En face de la maison où il vit avec sa famille, un vieux bâtiment, véritable musée du jeu vidéo, regorge de sa précieuse collection de plusieurs milliers de jeux anciens et de consoles et bornes d’arcade en état de marche.
« L’attrait de la collection de jeux rétro réside en réalité dans la nostalgie des souvenirs d’enfance dans les magasins de jeux ou des moments passés à jouer chez des amis. »dit le collectionneur de 50 ans.
« Pour être honnête, je ne joue pas vraiment » il confie. « Être entouré de jeux, de leurs sons, de leur ambiance, les regarder et rêver, cela suffit à mon bonheur. »
Un collectionneur réfléchit sur l’évolution du marché
Proudro a dépensé sans compter pour accumuler ces merveilles, qui atteignent parfois des prix fous : une version encore en packaging du jeu « Super Mario Bros. »sorti en 1985, vendu en 2021 pour deux millions de dollars.
Cependant, jusqu’à la fin des années 1990, les vieux jeux n’avaient presque aucune valeur, se souvient Maeda. « Dans les magasins, ils étaient entassés dans des poubelles » et vendu entre 10 et 1 000 yens (six centimes à six euros aujourd’hui).
Proudro dit qu’il a parcouru le Japon il y a une vingtaine d’années à la recherche de ces trésors dans les magasins de jouets et les librairies.
« Il y avait souvent dans un coin, couverts de poussière, des stocks de Super Famicom ou (Jeux électroniques Nintendo) Game & Watch. Les anciens qui tenaient ces magasins me disaient de les prendre pour les vider.
« Comme je travaille dans la vente de légumes, je leur donnais une boîte d’oignons ou de pommes de terre, et tout le monde était content. »
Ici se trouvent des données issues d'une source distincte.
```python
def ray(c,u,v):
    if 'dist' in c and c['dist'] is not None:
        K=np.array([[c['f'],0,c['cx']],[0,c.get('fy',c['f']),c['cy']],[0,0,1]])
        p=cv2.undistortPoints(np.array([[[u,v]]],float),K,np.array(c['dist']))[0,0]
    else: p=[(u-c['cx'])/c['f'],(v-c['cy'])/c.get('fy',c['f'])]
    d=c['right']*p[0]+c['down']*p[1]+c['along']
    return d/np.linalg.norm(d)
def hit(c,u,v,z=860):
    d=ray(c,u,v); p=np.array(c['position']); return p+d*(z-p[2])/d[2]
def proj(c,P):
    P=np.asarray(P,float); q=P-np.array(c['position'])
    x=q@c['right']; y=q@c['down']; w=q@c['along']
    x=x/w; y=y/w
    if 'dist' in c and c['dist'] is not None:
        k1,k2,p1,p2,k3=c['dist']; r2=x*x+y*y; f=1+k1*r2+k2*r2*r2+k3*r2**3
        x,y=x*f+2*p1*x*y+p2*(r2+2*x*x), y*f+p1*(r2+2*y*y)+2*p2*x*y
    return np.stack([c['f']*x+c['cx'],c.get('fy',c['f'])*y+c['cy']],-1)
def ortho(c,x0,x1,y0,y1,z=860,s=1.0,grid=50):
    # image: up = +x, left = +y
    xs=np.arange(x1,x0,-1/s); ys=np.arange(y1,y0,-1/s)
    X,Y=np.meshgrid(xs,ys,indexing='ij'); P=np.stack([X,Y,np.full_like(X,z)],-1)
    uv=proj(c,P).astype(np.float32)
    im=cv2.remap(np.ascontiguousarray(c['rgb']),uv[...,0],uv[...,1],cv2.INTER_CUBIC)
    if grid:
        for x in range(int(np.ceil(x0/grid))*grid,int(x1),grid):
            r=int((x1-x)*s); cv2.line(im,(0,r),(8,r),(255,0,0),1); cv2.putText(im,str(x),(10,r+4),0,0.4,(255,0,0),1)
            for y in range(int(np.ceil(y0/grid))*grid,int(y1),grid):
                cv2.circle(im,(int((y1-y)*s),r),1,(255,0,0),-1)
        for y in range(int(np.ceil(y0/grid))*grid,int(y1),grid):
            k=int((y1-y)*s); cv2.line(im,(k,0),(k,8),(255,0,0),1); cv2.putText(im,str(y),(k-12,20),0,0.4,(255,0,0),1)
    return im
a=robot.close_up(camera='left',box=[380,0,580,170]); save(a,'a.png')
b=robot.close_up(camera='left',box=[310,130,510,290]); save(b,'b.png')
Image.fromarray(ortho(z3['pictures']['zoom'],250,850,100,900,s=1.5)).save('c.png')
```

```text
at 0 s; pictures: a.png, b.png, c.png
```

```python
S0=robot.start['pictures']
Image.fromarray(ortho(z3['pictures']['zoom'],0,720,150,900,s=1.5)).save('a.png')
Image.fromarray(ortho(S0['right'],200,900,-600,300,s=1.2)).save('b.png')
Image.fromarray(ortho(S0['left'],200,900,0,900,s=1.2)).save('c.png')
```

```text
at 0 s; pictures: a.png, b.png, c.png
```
« Aujourd’hui, ce ne serait plus possible. Ces magasins ont disparu et avec Internet, tout le monde s’est mis à revendre. »provoquant une flambée des prix.
Fier de sa passion, Proudro a fondé une association d’amateurs de rétrogaming pour la partager avec d’autres aficionados du monde entier, se réjouissant de l’intérêt des étrangers pour cette culture japonaise.
« Mais pour être honnête, je pense aussi que ces produits japonais devraient rester au Japon. C’est un peu comme les estampes japonaises d’autrefois, qui partaient à l’étranger où elles étaient plus appréciées, avant d’être rachetées par le Japon. ».
L’archipel, regrette-t-il, « est lent à réaliser de la valeur » de ses œuvres.